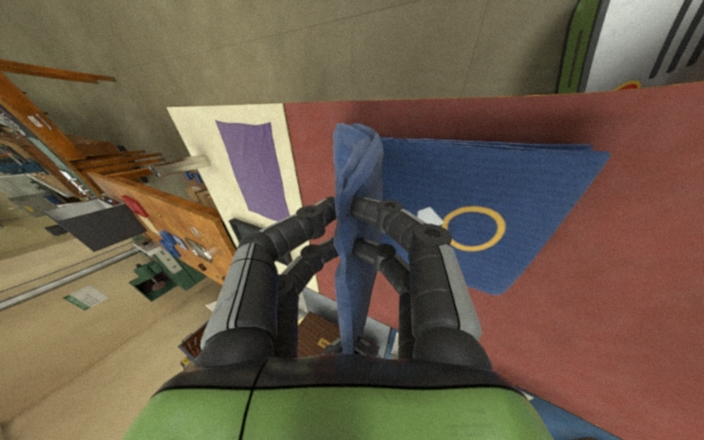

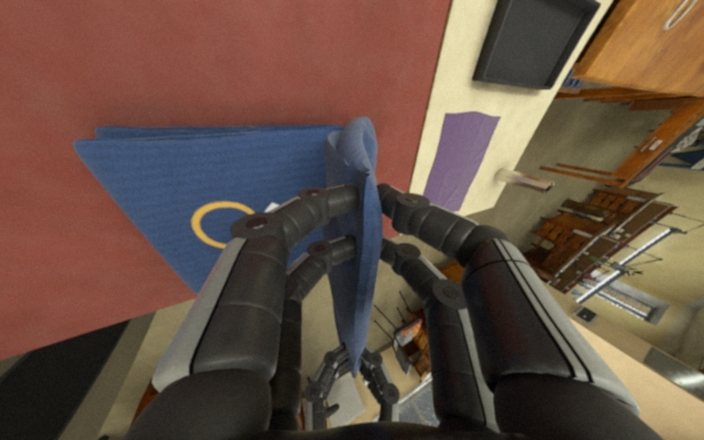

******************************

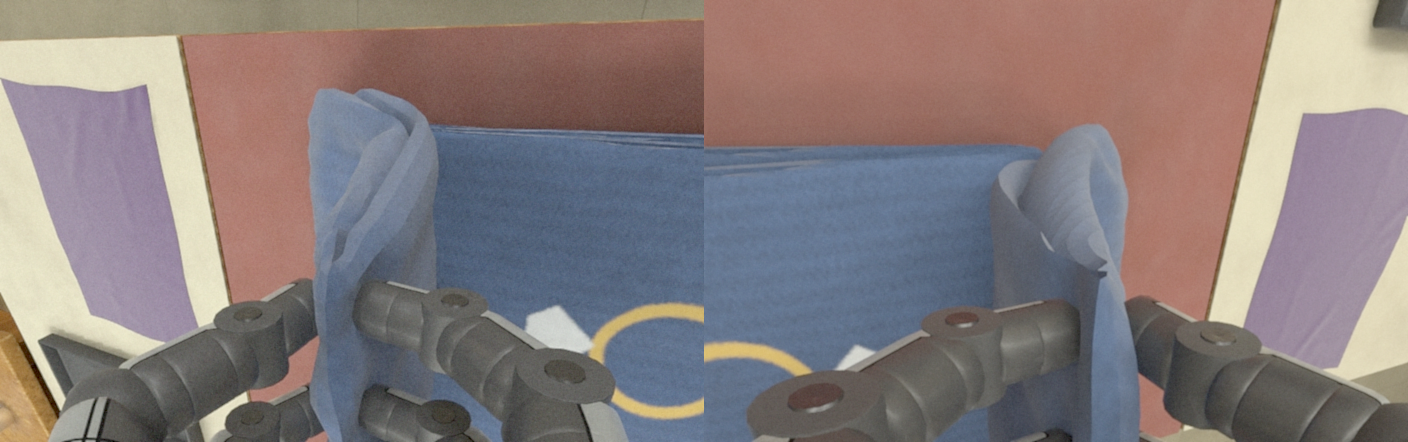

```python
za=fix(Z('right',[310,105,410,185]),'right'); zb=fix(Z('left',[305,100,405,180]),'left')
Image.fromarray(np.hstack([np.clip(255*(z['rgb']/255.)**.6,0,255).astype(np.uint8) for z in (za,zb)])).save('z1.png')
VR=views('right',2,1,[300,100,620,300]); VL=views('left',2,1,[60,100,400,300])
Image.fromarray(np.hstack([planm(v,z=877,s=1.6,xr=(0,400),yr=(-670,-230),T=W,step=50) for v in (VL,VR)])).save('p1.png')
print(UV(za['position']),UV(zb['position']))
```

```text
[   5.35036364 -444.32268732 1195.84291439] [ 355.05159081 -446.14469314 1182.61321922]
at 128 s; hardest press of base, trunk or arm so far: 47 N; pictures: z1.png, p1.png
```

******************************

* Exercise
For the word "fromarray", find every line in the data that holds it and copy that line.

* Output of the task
Image.fromarray(np.hstack([np.clip(255*(z['rgb']/255.)**.6,0,255).astype(np.uint8) for z in (za,zb)])).save('z1.png')
Image.fromarray(np.hstack([planm(v,z=877,s=1.6,xr=(0,400),yr=(-670,-230),T=W,step=50) for v in (VL,VR)])).save('p1.png')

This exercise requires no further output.